Since completing the beta version of ICE IRG 20 (for editing in the GTIA-Graphics 1 modes) font editor, I've embarked on a project: writing a demo game to show off the Super IRG 20 mode. This is a Super IRG style mode, but set using Graphics 1 or 2, and the GTIA (623) put to value 128 (Graphics 10). What this essentially gets you is a low-resolution version of Super IRG (80 pixels across, 20x24 or 20x12 character resolution) but with the ability to use up to 36 colors onscreen, spread across 9 different color palettes.

To understand how this mode works, it is crucial to have an understanding of how the GTIA chip behaves when setting location 623 to to value 128 (mode 10) while under Graphics 1 or 2. This is a hardware graphics mode that I have named Graphics 1.10 (or 2.10). When set in this manner, you essentially get a low-res version of Antic 4, where the characters are 4x8 pixels in resolution, and 3 to 4 colors usable per character cell. The layout is as follows:

 

Range 0: uppercase, screen codes 0-31, are undisplayable and should be ignored (all four bitpair settings default to the bg color at 704)

Range 1: lowercase, screen codes 32-63 ... 00 - background (704) 01 - PM1 (705) 10 - BAK (712) 11 - PF1 (709)

Range 2: uppercase inverse, screen codes 64-95 ... 00 - bg (704) 01 - PM2 (706) 10 and 11 - BAK (712)

Range 3: lowercase inverse, screen codes 96-127 .. 00 - bf (704) 01 - PM3 (707) 10 - BAK (712) 11 - PF3 (711)

For this mode, registers PF0 (708) and PF2 (710) are not available here.

Also, register 712 gets used across the last three ranges. In range 2, it makes two of the color settings.
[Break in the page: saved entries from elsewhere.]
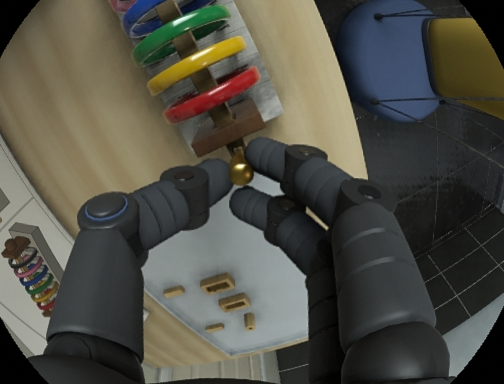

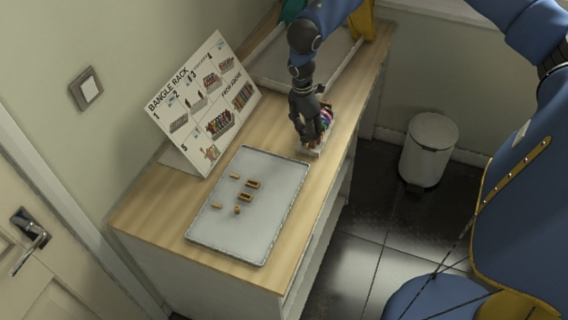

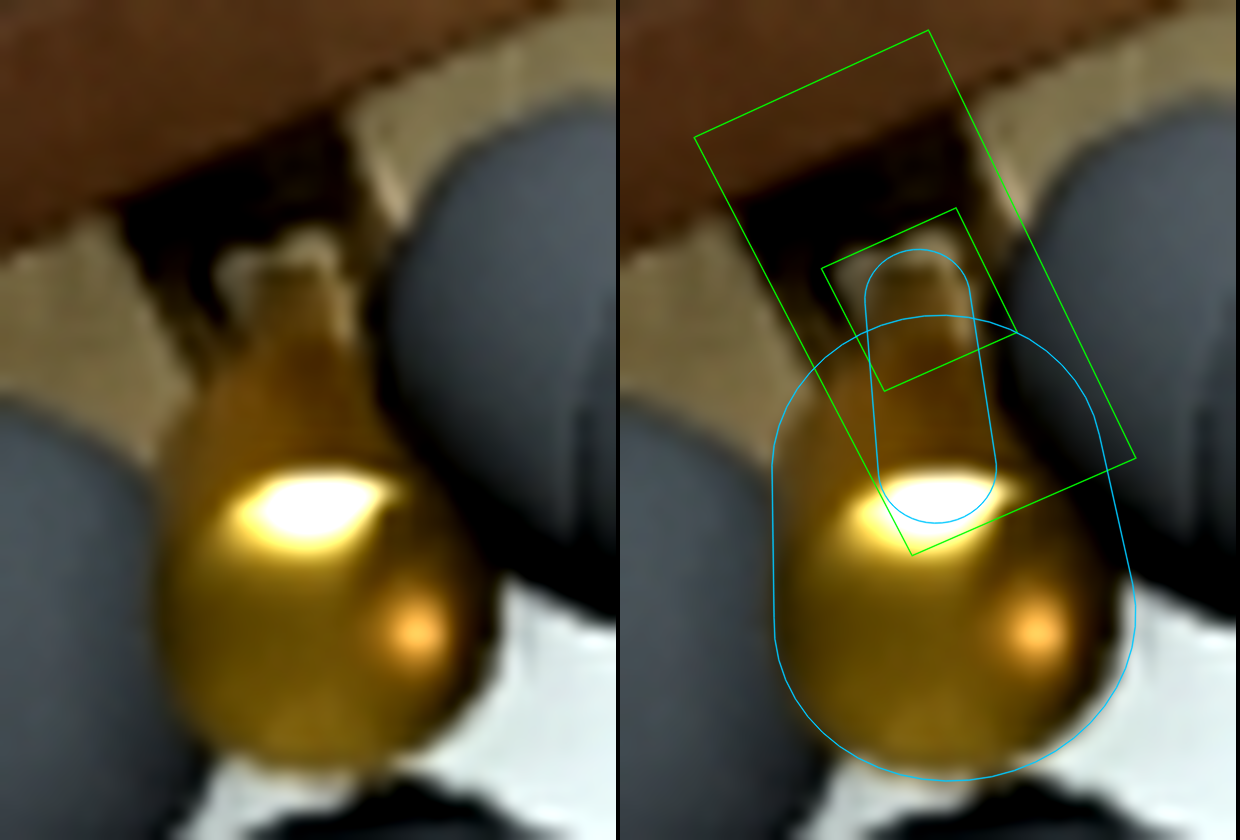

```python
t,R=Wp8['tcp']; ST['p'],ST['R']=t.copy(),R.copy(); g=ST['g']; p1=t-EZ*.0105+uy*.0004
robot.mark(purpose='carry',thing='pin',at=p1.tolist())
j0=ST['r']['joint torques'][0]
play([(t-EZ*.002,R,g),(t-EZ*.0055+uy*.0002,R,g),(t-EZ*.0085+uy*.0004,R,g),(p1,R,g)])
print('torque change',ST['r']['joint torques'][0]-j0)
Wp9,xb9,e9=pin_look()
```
Characters in this range can only display three colors, not four.

So in essence, we have three color palettes available here, which I have named A, B, and C.

Using the Super IRG method (which alternates character sets every VBLANK to gain more colors) it is possible to get 10 colors per character cell, or 6 colors, in the case of Range 2. This would normally allow up to 20 colors onscreen at once.

 

However, the number of colors that can be displayed onscreen, is dramatically increased if you double-buffer the screen. What this means is, you allow enough memory for two Graphics 1 (or Graphics 2) screens, and use two display lists, each one pointing to the memory for each screen. These get swapped out every VBLANK along with the font changes. This method allows for the blending of the three color palettes amongst each other, giving you in essence 9 unique color palettes with anywhere from 6 to 15 colors available in each palette.

 

A screenshot of the ICE IRG 20 color tuner gives an example:

 

 

Each line of colors represents one of the 9 color palettes, The chart below (using these colors as an example) explains things a bit further:

 

 

The palettes are named after their component ranges (A,B, or C). Palettes AA and CC allow for 10 colors per character cell. Palette BB only allows for 6 (due to the repetition of bit pairs 10 and 11 in range B). Palettes AB, CB, BA, and CA allow for 11 unique colors. Palettes AC and CA allow for the maximum 15 colors per character cell. In all, this mode allows for 36 unique colors onscreen at once divided up among the 9 palettes.

 

So, to use a certain palette, you would print the same character from each range, at the same location on each of the two Graphics 1 screens that are being swapped.

 

The following Turbo BASIC example (along with .ATR) illustrates this.

 

super irg 20 demo.atr

 

Run D:IRG20DEM.TUR from the above .ATR

 

This prints a line of characters, from each of the 9 palettes. An examination of the code will show what is needed to print characters in this mode. So, for example, to plot an "A" at position 0,0 using palette AB, you would need to put a lowercase "a" at 0,0, then an inverse uppercase "A" at 0,20.

 

If you run D:IRG20A.TUR from the .ATR, you will see this:

 

 

This time, Super IRG 20 is being used from Graphics 2. The characters are larger, with the same aspect ratio as normal Antic 4 (Super IRG) mode.

 

Some further notes:

 

It is possible to use checkerboard dithering (i.e. blending identical colors on different frames) to reduce flicker, just as in regular Super IRG mode, however this technique only works when identical palettes are being blended (i.e. Palettes AA, BB, and CC), In other palettes, the checkerboard pattern will show up and ruin the look of the characters. The exception to this is, of course, blending the BAK (712) register with the PM0 (704) register, as these two colors are common to all 9 palettes and can be checkerboarded to reduce flicker.

 

Also, while some palettes share the same colors (CA and AC, AB and BA, BC and CB) they are not interchangeable with each other. The color ordering is different and the characters will be colored uniquely across these palettes.

 

My next posts to this thread will demonstrate some of the other IRG 20 modes, including modes inspired by the APAC (9+11), HIP (9+10), and CHIP (11+10) modes. The latter two, allowing you to use multicolor Graphics 1 characters with a simulated 160 pixel (or 7x8) resolution.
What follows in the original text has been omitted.